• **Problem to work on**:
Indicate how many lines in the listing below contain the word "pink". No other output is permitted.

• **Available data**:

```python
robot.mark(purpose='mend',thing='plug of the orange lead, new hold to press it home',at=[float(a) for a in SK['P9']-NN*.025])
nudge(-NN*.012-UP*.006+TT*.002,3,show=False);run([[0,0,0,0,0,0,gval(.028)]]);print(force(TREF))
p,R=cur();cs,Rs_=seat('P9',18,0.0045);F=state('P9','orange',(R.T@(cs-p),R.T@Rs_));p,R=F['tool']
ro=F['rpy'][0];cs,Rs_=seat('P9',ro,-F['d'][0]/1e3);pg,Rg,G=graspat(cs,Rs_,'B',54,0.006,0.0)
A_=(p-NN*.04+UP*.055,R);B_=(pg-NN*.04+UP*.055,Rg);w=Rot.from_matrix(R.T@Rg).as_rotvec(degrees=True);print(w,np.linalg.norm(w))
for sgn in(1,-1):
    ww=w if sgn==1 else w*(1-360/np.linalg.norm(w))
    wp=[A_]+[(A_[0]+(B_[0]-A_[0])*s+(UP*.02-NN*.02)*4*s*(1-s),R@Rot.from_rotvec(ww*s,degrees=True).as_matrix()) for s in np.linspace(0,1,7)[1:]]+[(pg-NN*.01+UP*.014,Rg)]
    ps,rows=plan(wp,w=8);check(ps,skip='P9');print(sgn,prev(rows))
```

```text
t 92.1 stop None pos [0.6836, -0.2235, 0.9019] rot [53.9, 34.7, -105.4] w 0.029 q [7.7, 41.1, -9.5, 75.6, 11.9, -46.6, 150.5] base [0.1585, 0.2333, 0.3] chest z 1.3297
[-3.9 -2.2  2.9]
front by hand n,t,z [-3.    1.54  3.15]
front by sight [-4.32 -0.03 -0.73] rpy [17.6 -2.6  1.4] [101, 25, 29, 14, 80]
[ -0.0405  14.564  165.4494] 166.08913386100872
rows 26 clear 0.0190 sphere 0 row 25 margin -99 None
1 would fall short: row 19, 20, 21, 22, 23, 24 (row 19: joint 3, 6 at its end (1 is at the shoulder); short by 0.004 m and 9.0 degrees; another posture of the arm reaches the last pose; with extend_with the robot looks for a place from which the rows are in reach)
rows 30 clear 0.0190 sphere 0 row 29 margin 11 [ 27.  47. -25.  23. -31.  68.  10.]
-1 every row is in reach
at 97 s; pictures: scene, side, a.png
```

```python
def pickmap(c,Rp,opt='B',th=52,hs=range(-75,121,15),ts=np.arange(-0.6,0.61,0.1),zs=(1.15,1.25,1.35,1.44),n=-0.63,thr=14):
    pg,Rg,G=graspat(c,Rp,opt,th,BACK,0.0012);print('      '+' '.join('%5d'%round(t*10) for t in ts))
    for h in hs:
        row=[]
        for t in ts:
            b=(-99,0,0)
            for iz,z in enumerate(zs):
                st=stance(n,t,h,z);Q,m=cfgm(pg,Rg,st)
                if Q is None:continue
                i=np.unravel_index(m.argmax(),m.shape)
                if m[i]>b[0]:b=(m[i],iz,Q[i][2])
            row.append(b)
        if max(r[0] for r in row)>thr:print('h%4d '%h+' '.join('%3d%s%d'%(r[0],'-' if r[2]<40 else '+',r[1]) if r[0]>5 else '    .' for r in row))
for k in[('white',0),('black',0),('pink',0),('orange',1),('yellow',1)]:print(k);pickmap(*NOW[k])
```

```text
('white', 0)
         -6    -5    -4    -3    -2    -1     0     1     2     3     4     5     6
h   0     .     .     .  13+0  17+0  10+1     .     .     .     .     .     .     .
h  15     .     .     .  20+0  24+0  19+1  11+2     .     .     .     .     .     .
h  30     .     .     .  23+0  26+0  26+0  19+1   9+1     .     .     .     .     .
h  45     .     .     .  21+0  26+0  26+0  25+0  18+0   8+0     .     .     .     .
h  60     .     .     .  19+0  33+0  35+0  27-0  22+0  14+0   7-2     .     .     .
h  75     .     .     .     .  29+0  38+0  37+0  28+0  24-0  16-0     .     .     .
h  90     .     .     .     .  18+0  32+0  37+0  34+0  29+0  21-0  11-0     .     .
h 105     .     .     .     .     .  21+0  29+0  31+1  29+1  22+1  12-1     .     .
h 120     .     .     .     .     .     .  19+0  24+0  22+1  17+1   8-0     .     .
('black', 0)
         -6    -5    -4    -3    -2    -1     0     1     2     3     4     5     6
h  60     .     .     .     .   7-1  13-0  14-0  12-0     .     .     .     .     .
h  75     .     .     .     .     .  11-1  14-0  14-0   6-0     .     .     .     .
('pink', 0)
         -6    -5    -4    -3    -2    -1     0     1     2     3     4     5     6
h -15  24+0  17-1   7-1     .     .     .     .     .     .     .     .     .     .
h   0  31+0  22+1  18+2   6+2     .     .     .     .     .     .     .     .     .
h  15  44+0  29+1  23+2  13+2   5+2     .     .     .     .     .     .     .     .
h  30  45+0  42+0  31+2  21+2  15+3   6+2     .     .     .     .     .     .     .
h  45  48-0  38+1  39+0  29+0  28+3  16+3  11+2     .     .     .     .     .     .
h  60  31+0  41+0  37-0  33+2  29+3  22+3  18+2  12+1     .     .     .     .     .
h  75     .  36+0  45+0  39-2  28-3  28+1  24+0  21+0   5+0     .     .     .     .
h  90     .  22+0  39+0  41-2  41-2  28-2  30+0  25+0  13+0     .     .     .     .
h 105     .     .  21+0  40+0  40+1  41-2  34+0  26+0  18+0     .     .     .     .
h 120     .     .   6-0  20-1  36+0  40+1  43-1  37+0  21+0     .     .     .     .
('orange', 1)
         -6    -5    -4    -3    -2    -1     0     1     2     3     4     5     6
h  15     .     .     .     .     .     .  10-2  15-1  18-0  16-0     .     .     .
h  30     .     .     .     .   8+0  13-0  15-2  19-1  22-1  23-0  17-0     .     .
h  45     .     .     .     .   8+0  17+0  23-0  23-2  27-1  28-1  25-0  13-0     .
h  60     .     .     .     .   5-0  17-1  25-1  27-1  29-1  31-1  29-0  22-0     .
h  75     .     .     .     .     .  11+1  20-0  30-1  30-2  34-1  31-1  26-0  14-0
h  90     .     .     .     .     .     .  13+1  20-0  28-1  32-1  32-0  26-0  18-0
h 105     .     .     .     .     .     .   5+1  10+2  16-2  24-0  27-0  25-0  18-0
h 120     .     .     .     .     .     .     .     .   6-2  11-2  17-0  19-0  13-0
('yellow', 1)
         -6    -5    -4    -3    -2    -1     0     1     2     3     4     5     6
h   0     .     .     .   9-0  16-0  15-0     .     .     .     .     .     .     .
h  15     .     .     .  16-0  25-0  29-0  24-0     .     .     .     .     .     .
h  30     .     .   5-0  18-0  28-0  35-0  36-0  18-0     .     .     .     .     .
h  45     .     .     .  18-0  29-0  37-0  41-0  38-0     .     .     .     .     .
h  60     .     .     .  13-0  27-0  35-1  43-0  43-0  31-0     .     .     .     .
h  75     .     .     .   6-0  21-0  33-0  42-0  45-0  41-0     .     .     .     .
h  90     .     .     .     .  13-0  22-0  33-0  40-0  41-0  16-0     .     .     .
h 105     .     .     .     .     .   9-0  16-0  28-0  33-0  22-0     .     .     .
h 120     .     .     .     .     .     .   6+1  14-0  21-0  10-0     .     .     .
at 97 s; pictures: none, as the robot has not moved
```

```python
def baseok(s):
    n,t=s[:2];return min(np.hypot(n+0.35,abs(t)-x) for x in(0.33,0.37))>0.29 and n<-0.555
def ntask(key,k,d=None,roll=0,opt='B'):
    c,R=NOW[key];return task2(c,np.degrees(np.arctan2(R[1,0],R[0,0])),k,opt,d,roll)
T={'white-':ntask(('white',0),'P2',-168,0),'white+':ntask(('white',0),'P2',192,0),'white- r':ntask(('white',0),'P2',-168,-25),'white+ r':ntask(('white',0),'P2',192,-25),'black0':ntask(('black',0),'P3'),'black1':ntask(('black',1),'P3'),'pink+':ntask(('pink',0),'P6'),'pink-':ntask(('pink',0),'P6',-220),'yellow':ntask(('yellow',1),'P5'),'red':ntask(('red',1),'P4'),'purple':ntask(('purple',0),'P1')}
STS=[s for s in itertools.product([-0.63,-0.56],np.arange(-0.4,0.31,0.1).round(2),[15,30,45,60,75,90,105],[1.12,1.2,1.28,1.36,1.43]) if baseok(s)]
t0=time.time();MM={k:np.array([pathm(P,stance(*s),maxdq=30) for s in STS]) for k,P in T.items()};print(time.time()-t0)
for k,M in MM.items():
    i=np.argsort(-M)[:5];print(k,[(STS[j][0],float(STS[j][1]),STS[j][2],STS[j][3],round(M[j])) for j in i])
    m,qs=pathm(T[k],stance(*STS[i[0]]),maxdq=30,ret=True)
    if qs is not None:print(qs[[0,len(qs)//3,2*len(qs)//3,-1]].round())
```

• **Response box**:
3